SK On dan Factorial Energy Bersatu Produksi Baterai Solid-State Massal, Targetkan Jarak Tempuh Lebih Jauh

Penulis: Rizky Firmansyah  •  Kamis, 30 Juli 2026 | 07:05:31 WIB
Penandatanganan nota kesepahaman antara SK On dan Factorial Energy untuk memproduksi baterai solid-state secara massal dilakukan pada Rabu (19/2) pekan lalu.

SUMATERA SELATAN — Penandatanganan nota kesepahaman (MoU) dilakukan pada Rabu (19/2) pekan lalu, menandai langkah konkret kedua perusahaan untuk mengatasi tantangan terbesar baterai solid-state: biaya produksi tinggi dan kerapuhan elektrolit padat. Fokus awal aliansi ini adalah menguji apakah fasilitas pabrik SK On yang tersebar di berbagai negara mampu mendukung pengembangan dan produksi massal teknologi FEST (Factorial Electrolyte System Technology) milik Factorial.

Teknologi FEST: 375 Wh/kg dan Isi Daya 15-90% dalam 18 Menit

Baterai solid-state Factorial telah menunjukkan hasil uji coba yang impresif. Sel FEST 77Ah miliknya mencapai kepadatan energi 375 Wh/kg selama lebih dari 600 siklus pengisian dalam pengujian bersama Stellantis pada tahun lalu. Angka ini jauh melampaui rata-rata baterai lithium-ion saat ini yang berkisar 200-260 Wh/kg.

Yang lebih menarik, sel ini mampu diisi dari 15 persen hingga 90 persen hanya dalam 18 menit — setara dengan kecepatan pengisian pengisi daya ultra-cepat. Performa ini tetap terjaga bahkan pada suhu ekstrem antara -30°C hingga 45°C, dengan tingkat pengosongan daya mencapai 4C. Artinya, baterai bisa habis dalam 15 menit jika digunakan maksimal, cocok untuk aplikasi performa tinggi seperti mobil sport listrik.

Dari Dodge Charger Daytona hingga Mercedes-Benz EQS Jarak Jauh

Factorial sudah memiliki sederet mitra otomotif besar. Bulan lalu, mereka mengumumkan pengujian sel FEST pada platform STLA Large milik Stellantis yang digunakan untuk prototipe Dodge Charger Daytona. Sebelumnya, pada musim gugur 2024, Mercedes-Benz berhasil menempuh jarak lebih dari 1.200 kilometer dengan satu kali pengisian daya menggunakan baterai Factorial pada mobil modified EQS.

Kepala Teknologi Mercedes-Benz, Markus Schäfer, menyebut teknologi Factorial sebagai “pengubah permainan” potensial bagi kendaraan listrik. Factorial juga menjalin kerja sama dengan Hyundai, Kia, dan Mercedes-Benz untuk komersialisasi baterai ini. Sementara SK On selama ini memasok baterai ke Hyundai Motor Group, Ford, dan Volkswagen, dengan kapasitas produksi sekitar 100 GWh di Amerika Serikat saja.

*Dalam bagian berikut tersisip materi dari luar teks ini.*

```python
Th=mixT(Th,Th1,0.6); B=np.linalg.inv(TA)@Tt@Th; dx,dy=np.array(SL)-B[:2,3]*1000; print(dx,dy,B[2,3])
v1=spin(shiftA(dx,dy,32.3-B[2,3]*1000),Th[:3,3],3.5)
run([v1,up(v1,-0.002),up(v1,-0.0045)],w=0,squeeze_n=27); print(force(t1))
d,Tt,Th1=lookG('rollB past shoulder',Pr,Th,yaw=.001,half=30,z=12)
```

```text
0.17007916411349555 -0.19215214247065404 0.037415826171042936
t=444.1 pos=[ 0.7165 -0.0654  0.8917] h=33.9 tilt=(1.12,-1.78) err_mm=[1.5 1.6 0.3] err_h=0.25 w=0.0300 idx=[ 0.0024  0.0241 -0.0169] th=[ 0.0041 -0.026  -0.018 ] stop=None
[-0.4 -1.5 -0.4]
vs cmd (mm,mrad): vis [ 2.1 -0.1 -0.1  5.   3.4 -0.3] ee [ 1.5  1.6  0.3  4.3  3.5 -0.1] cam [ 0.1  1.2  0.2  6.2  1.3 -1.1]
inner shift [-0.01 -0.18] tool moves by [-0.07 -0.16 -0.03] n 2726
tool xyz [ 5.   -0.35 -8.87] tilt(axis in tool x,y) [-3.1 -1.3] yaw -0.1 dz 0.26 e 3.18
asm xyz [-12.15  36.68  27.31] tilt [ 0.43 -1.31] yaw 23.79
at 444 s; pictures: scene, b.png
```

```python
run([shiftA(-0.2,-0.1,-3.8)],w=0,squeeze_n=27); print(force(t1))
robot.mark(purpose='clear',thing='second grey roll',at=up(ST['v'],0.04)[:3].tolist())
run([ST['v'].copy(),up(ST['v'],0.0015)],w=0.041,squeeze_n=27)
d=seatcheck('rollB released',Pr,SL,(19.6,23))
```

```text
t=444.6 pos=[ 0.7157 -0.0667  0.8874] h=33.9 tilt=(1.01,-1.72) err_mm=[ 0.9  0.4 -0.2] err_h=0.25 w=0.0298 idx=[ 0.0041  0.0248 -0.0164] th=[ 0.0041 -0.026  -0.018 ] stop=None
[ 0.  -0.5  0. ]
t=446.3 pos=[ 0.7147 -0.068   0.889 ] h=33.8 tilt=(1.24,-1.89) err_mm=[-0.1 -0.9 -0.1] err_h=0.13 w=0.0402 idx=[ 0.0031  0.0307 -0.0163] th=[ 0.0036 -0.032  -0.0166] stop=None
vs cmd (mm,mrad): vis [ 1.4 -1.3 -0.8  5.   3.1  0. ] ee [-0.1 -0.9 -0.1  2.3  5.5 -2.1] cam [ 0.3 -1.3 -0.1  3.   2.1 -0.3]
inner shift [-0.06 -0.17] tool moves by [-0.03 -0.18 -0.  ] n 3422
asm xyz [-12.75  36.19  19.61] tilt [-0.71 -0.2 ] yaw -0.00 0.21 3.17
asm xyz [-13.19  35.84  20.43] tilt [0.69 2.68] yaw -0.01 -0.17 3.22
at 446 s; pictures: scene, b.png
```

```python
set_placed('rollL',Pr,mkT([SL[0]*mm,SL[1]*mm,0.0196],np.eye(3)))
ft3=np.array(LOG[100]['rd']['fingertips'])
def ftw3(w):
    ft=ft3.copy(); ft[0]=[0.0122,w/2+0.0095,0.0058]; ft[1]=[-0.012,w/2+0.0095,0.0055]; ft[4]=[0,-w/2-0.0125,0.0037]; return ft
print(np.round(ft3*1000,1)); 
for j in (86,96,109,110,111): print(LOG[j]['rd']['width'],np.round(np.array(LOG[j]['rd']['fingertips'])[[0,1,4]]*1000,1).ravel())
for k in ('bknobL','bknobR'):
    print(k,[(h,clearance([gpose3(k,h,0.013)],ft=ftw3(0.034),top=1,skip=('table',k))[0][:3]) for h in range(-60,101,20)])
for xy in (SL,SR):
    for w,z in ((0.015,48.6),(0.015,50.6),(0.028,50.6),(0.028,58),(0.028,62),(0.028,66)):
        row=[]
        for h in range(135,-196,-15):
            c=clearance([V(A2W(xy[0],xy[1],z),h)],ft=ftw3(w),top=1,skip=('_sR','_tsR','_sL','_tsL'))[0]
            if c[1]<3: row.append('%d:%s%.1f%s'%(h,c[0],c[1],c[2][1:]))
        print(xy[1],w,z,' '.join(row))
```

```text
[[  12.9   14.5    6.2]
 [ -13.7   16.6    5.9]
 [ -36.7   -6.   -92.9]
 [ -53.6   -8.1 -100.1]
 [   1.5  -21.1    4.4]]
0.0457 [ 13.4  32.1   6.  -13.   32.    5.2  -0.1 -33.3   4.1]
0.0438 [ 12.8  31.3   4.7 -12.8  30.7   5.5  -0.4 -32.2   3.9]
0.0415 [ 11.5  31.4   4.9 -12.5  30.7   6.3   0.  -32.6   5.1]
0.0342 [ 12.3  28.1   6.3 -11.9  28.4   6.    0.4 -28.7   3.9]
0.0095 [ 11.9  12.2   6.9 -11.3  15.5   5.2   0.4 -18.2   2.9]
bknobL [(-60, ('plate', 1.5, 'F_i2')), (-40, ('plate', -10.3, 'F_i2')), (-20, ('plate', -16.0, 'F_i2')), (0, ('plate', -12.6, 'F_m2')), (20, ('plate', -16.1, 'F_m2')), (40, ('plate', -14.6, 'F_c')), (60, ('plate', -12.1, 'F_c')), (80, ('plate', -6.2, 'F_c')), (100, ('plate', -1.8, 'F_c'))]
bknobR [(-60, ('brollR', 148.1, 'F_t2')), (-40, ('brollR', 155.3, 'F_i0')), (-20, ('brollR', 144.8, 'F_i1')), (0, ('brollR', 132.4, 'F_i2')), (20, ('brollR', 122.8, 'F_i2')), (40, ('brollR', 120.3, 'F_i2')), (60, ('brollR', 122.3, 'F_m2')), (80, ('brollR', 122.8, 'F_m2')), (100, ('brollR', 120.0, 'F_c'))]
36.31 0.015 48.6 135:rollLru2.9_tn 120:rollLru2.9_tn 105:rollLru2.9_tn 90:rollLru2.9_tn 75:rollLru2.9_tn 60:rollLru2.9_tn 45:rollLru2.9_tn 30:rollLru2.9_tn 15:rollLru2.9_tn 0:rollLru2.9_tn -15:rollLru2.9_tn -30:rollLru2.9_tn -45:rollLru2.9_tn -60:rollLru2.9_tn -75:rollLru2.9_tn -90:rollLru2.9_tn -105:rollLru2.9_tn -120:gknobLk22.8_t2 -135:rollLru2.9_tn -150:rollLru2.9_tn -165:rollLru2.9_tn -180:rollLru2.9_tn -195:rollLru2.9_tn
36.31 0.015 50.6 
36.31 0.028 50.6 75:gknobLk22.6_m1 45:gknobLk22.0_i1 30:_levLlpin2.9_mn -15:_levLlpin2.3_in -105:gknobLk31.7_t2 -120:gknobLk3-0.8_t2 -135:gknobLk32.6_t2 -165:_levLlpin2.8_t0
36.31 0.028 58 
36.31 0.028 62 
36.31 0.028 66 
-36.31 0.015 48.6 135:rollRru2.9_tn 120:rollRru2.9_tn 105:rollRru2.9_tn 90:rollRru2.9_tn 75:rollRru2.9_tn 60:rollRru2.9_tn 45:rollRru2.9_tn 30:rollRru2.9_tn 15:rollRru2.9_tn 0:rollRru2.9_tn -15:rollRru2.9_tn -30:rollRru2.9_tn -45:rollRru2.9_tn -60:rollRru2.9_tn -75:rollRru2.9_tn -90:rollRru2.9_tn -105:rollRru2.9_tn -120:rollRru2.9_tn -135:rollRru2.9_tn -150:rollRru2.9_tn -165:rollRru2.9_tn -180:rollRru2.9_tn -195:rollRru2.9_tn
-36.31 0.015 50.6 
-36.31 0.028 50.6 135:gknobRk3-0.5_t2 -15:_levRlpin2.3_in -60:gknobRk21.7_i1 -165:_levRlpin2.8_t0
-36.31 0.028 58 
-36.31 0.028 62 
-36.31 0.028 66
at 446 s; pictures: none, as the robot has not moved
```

Skala Produksi: Kunci agar Baterai Ini Tak Sekadar Prototipe

“Sebuah terobosan baterai hanya berarti jika bisa diproduksi secara massal,” ujar Siyu Huang, CEO Factorial Energy, dalam pernyataan resmi setelah pengumuman aliansi. Ia menambahkan bahwa jejak manufaktur SK On yang mencakup beberapa pabrik tercanggih di dunia akan menjadi kunci dalam mengintegrasikan teknologi solid-state ke dalam ekosistem produksi global.

Aliansi ini bukan satu-satunya langkah Factorial. Pada Desember lalu, mereka juga mengumumkan kerja sama dengan POSCO FUTURE M asal Korea Selatan untuk mengembangkan material khusus untuk baterai solid-state penuh. Langkah ini menunjukkan bahwa persaingan menuju baterai solid-state massal semakin memanas, dengan Factorial dan SK On memilih bergabung daripada bertarung sendiri.

Reporter: Rizky Firmansyah
Sumber: electrek.co This article was automatically rewritten by AI based on the source above without altering the facts of the original article.